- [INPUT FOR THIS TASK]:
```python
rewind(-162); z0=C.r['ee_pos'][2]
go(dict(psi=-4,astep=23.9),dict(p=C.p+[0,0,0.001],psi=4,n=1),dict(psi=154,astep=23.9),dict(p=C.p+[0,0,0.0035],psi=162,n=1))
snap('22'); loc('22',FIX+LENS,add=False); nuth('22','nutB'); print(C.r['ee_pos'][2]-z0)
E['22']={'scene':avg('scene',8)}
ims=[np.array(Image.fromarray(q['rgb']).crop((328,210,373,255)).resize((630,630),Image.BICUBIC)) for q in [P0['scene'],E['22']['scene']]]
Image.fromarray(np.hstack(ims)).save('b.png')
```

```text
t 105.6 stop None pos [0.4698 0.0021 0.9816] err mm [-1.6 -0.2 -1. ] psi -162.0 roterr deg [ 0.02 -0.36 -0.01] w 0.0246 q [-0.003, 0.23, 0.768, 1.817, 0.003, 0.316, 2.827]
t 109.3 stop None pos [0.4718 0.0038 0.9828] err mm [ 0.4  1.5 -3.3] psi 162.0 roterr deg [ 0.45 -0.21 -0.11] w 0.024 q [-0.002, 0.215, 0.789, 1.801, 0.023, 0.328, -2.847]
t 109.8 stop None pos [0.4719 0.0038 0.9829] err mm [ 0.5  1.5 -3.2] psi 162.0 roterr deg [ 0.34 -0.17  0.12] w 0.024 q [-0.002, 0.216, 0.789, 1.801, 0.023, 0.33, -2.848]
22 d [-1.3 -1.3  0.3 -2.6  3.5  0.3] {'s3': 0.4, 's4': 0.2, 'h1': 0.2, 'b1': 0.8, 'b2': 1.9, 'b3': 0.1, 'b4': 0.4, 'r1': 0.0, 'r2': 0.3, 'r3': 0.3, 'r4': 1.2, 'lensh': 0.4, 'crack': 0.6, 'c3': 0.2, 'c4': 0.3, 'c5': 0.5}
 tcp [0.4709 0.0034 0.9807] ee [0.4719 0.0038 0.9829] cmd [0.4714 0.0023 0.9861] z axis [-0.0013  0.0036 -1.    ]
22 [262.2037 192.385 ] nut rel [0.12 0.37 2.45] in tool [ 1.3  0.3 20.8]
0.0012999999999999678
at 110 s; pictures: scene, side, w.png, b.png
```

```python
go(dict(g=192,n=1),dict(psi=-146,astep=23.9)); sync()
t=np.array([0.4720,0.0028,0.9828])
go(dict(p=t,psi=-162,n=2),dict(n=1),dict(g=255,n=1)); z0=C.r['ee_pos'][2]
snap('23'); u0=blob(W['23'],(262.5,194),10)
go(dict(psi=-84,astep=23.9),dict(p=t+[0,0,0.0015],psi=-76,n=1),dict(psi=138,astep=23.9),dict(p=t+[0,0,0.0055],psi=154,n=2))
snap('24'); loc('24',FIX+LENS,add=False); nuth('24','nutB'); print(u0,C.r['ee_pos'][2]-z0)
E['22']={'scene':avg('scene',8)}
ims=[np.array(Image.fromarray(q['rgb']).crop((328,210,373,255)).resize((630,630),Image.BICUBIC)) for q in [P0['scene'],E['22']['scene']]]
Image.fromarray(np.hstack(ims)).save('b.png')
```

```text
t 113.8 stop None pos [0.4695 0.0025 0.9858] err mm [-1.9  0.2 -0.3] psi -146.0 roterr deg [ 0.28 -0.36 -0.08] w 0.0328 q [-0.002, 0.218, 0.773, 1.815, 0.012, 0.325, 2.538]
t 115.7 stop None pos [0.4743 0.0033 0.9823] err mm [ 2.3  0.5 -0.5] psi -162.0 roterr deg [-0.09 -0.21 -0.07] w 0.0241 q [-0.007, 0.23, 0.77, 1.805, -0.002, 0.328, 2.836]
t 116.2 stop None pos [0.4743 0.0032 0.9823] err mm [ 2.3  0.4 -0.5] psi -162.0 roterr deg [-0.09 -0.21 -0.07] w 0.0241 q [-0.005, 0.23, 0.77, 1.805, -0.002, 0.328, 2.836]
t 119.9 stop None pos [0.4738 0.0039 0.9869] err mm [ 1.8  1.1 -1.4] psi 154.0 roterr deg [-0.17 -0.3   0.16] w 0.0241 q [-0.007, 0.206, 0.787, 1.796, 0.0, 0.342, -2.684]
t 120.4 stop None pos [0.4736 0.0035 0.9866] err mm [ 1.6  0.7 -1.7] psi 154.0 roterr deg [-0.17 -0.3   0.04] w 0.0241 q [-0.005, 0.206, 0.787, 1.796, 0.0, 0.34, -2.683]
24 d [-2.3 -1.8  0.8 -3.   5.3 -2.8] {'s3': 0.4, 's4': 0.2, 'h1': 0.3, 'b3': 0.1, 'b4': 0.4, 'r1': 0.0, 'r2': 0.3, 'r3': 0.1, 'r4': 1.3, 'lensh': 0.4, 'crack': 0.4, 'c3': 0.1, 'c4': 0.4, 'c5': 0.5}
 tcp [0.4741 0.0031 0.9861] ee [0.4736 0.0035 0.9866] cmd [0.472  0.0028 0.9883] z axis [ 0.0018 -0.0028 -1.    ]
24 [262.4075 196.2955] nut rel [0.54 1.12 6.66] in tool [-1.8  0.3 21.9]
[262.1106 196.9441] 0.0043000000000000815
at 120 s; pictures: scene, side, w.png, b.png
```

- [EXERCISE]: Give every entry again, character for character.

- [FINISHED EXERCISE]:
```python
rewind(-162); z0=C.r['ee_pos'][2]
go(dict(psi=-4,astep=23.9),dict(p=C.p+[0,0,0.001],psi=4,n=1),dict(psi=154,astep=23.9),dict(p=C.p+[0,0,0.0035],psi=162,n=1))
snap('22'); loc('22',FIX+LENS,add=False); nuth('22','nutB'); print(C.r['ee_pos'][2]-z0)
E['22']={'scene':avg('scene',8)}
ims=[np.array(Image.fromarray(q['rgb']).crop((328,210,373,255)).resize((630,630),Image.BICUBIC)) for q in [P0['scene'],E['22']['scene']]]
Image.fromarray(np.hstack(ims)).save('b.png')
```

```text
t 105.6 stop None pos [0.4698 0.0021 0.9816] err mm [-1.6 -0.2 -1. ] psi -162.0 roterr deg [ 0.02 -0.36 -0.01] w 0.0246 q [-0.003, 0.23, 0.768, 1.817, 0.003, 0.316, 2.827]
t 109.3 stop None pos [0.4718 0.0038 0.9828] err mm [ 0.4  1.5 -3.3] psi 162.0 roterr deg [ 0.45 -0.21 -0.11] w 0.024 q [-0.002, 0.215, 0.789, 1.801, 0.023, 0.328, -2.847]
t 109.8 stop None pos [0.4719 0.0038 0.9829] err mm [ 0.5  1.5 -3.2] psi 162.0 roterr deg [ 0.34 -0.17  0.12] w 0.024 q [-0.002, 0.216, 0.789, 1.801, 0.023, 0.33, -2.848]
22 d [-1.3 -1.3  0.3 -2.6  3.5  0.3] {'s3': 0.4, 's4': 0.2, 'h1': 0.2, 'b1': 0.8, 'b2': 1.9, 'b3': 0.1, 'b4': 0.4, 'r1': 0.0, 'r2': 0.3, 'r3': 0.3, 'r4': 1.2, 'lensh': 0.4, 'crack': 0.6, 'c3': 0.2, 'c4': 0.3, 'c5': 0.5}
 tcp [0.4709 0.0034 0.9807] ee [0.4719 0.0038 0.9829] cmd [0.4714 0.0023 0.9861] z axis [-0.0013  0.0036 -1.    ]
22 [262.2037 192.385 ] nut rel [0.12 0.37 2.45] in tool [ 1.3  0.3 20.8]
0.0012999999999999678
at 110 s; pictures: scene, side, w.png, b.png
```

```python
go(dict(g=192,n=1),dict(psi=-146,astep=23.9)); sync()
t=np.array([0.4720,0.0028,0.9828])
go(dict(p=t,psi=-162,n=2),dict(n=1),dict(g=255,n=1)); z0=C.r['ee_pos'][2]
snap('23'); u0=blob(W['23'],(262.5,194),10)
go(dict(psi=-84,astep=23.9),dict(p=t+[0,0,0.0015],psi=-76,n=1),dict(psi=138,astep=23.9),dict(p=t+[0,0,0.0055],psi=154,n=2))
snap('24'); loc('24',FIX+LENS,add=False); nuth('24','nutB'); print(u0,C.r['ee_pos'][2]-z0)
E['22']={'scene':avg('scene',8)}
ims=[np.array(Image.fromarray(q['rgb']).crop((328,210,373,255)).resize((630,630),Image.BICUBIC)) for q in [P0['scene'],E['22']['scene']]]
Image.fromarray(np.hstack(ims)).save('b.png')
```

```text
t 113.8 stop None pos [0.4695 0.0025 0.9858] err mm [-1.9  0.2 -0.3] psi -146.0 roterr deg [ 0.28 -0.36 -0.08] w 0.0328 q [-0.002, 0.218, 0.773, 1.815, 0.012, 0.325, 2.538]
t 115.7 stop None pos [0.4743 0.0033 0.9823] err mm [ 2.3  0.5 -0.5] psi -162.0 roterr deg [-0.09 -0.21 -0.07] w 0.0241 q [-0.007, 0.23, 0.77, 1.805, -0.002, 0.328, 2.836]
t 116.2 stop None pos [0.4743 0.0032 0.9823] err mm [ 2.3  0.4 -0.5] psi -162.0 roterr deg [-0.09 -0.21 -0.07] w 0.0241 q [-0.005, 0.23, 0.77, 1.805, -0.002, 0.328, 2.836]
t 119.9 stop None pos [0.4738 0.0039 0.9869] err mm [ 1.8  1.1 -1.4] psi 154.0 roterr deg [-0.17 -0.3   0.16] w 0.0241 q [-0.007, 0.206, 0.787, 1.796, 0.0, 0.342, -2.684]
t 120.4 stop None pos [0.4736 0.0035 0.9866] err mm [ 1.6  0.7 -1.7] psi 154.0 roterr deg [-0.17 -0.3   0.04] w 0.0241 q [-0.005, 0.206, 0.787, 1.796, 0.0, 0.34, -2.683]
24 d [-2.3 -1.8  0.8 -3.   5.3 -2.8] {'s3': 0.4, 's4': 0.2, 'h1': 0.3, 'b3': 0.1, 'b4': 0.4, 'r1': 0.0, 'r2': 0.3, 'r3': 0.1, 'r4': 1.3, 'lensh': 0.4, 'crack': 0.4, 'c3': 0.1, 'c4': 0.4, 'c5': 0.5}
 tcp [0.4741 0.0031 0.9861] ee [0.4736 0.0035 0.9866] cmd [0.472  0.0028 0.9883] z axis [ 0.0018 -0.0028 -1.    ]
24 [262.4075 196.2955] nut rel [0.54 1.12 6.66] in tool [-1.8  0.3 21.9]
[262.1106 196.9441] 0.0043000000000000815
at 120 s; pictures: scene, side, w.png, b.png
```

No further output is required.